Cet argument franchement idéaliste s'écroule tout seul lorsqu’on observe quelle sorte de rapports houleux entretiennent parfois les obédiences, les ateliers ou les maçons eux-mêmes.
Luttes d’influence et stratégies de conquête, pour ne pas parler de malversations justiciables de la correctionnelle, ne sont pas exceptionnelles.
La Maçonnerie serait-elle un panier de crabes peuplé de malandrins ?
Ni plus ni moins que toute autre entité constituée d’humains.
Ni plus ni moins que l’Eglise Catholique Universelle ou que la plus banale des multinationales.
Les tempéraments s’affrontent et les intérêts s’opposent sans la moindre remise en question.
Le tout est nappé d’un discours humaniste aussi généreux que vague qui représente probablement la seule chose que tous les Francs-maçons du monde aient réellement en commun.

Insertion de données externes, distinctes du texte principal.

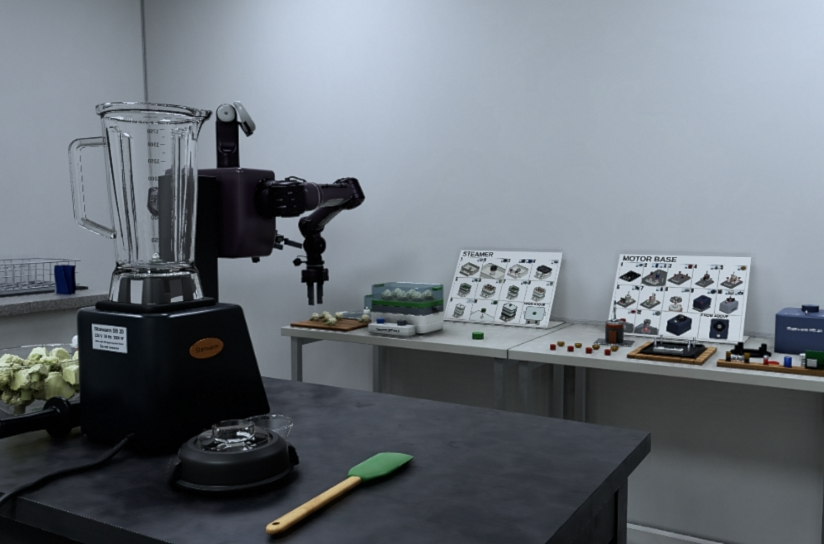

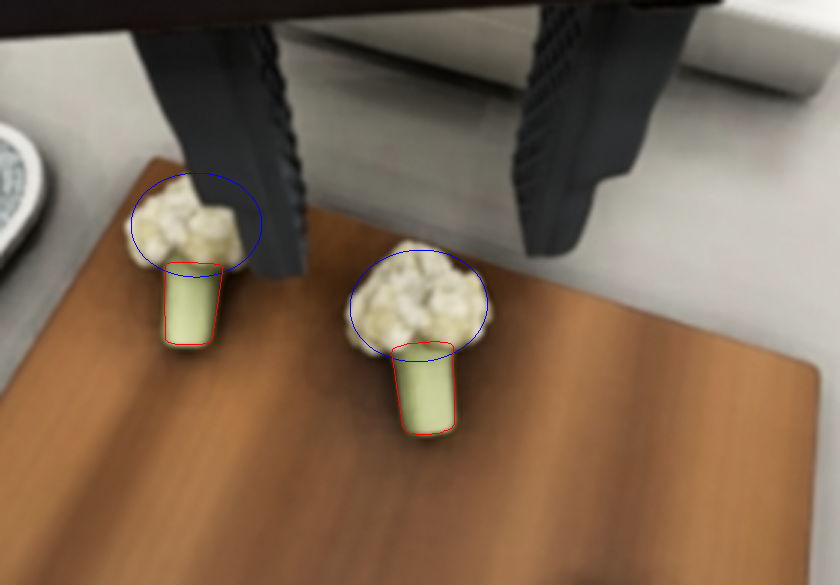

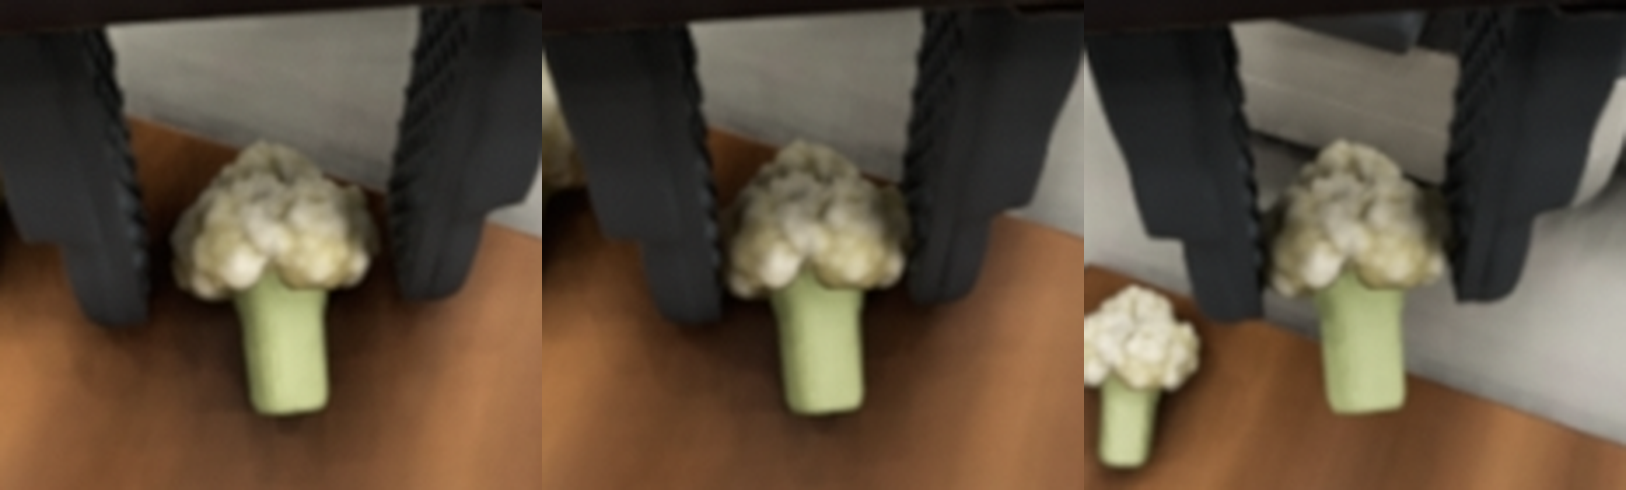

La langue de bois n’est pas l’apanage des politiques.
Si nous descendons d’un niveau, ça va peut-être un peu mieux mais c’est loin d’être parfait.
Toutes les loges ne reçoivent pas les membres de toutes les autres loges. Certaines reçoivent les femmes, d’autres pas. Il faut appartenir à une Obédience reconnue.
Une loge libre ? je crois que je vais pouffer. Je ne parle pas des commentaires qui circulent concernant la vie intime des ateliers… On croirait lire Gala ou Voici.
Descendons encore d’un niveau pour parvenir au rayon des individus.
"Vous avez promis d’aimer vos frères. C’est le moment de vous réconcilier avec vos ennemis si vous en rencontrez ici. Regardez et exécutez votre promesse"
Oui bien sûr. J’imagine assez mal le récipiendaire parvenu à ce stade de son initiation dire :
"Alors là, tiens ! J’en vois un là bas, si je peux je lui ferai la peau !"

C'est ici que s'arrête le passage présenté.